LSPを希望する社員は、電通を退社し、個人事業主や法人代表となって、電通が100%出資するニューホライズンコレクティブ合同会社(以下、NH)と最長10年間の業務委託契約を締結。気になる報酬については、電通に務めていた給与から算出された固定報酬が段階的に減少しながら支払われます。一方、個人(もしくは法人)で発生した事業利益はNHに一部還元され、個人(もしくは法人)に分配されるインセンティブ報酬の割合は段階的に上がり、自立を促します。
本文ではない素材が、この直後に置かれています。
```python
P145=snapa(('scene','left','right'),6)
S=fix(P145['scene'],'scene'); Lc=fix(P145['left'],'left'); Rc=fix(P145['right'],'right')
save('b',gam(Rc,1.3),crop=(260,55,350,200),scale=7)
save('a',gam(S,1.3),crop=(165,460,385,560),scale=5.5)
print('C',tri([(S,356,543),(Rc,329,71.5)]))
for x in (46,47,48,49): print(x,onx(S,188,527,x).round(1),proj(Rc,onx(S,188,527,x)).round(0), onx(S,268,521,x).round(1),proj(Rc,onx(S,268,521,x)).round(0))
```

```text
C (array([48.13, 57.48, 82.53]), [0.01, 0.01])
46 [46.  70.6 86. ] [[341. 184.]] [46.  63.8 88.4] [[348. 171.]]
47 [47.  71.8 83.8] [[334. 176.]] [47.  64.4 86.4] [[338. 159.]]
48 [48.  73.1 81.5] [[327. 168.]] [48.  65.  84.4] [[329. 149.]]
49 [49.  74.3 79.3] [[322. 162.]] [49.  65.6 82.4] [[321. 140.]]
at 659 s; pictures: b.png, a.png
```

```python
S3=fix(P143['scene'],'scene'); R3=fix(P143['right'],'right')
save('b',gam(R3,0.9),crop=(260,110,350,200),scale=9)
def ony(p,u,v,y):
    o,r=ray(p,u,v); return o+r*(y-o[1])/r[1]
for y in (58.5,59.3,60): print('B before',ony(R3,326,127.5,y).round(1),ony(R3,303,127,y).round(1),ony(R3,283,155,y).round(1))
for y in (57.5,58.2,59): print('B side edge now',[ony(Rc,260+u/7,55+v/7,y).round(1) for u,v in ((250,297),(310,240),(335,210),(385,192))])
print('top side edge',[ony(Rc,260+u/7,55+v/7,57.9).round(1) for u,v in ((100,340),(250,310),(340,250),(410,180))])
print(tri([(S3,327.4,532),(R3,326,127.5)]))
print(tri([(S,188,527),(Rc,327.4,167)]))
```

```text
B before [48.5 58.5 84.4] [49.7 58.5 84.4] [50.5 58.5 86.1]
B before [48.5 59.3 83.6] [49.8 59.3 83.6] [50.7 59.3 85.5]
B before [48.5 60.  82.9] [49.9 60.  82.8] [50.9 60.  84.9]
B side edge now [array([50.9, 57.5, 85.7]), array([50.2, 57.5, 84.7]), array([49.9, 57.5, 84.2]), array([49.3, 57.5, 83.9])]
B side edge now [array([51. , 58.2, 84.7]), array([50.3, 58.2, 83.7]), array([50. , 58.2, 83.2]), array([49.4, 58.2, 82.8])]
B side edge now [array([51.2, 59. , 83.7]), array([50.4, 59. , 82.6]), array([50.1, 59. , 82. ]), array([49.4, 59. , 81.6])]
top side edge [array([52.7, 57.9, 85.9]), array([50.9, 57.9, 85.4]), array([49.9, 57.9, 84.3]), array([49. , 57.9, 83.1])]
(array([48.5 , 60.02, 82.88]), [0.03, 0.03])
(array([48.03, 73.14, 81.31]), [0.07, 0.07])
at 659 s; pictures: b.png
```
この制度を利用し、電通を退社したうちの1人が中村さん。昨年夏頃にLSPを知り、もともと会社を辞める気はなかったものの、制度の仕組みに魅力を感じ、たった1カ月ほどで利用を決断したと言います。
「LSPが社内で発表されから検討期間は約2カ月あったのですが、僕が会社からのメールをちゃんと見ていなかったため、〆切の1カ月前に知ったんですよ(笑)。会社は居心地が良かったので退社する気はなかったのですが、仲の良い同期が僕より真剣に検討していて。『お前は会社をやめるのか、やめないのか』と問われ続けるうちに、少しずつ感化されました(笑)。きっかけは受け身な感じでしたが、徐々に真面目に考え、大きな会社に残り続けて定年を迎える人生と、会社を出て起業する人生を自分なりにシミュレーション。人生100年時代、LSPを利用したほうが、現役時代がより長く続いて楽しそうだと思って利用することに決めました。僕もそうですがクリエイティブ職は、現場が好きな種族なんですよ。この先、自分にとっての新しい挑戦が、後者の選択をした方が多くなるということも刺激的で魅力的に思えたので、それも決め手になりました」
今回LSPの対象となったのは、新卒で20年以上勤務、もしくは中途で5年以上勤務した40歳以上で、60歳未満の社員。中村さんは64〜65歳まで務めるとすると、だいたい折りお返しとなるタイミング。会社に在籍すれば、順当に昇格したはずですが……。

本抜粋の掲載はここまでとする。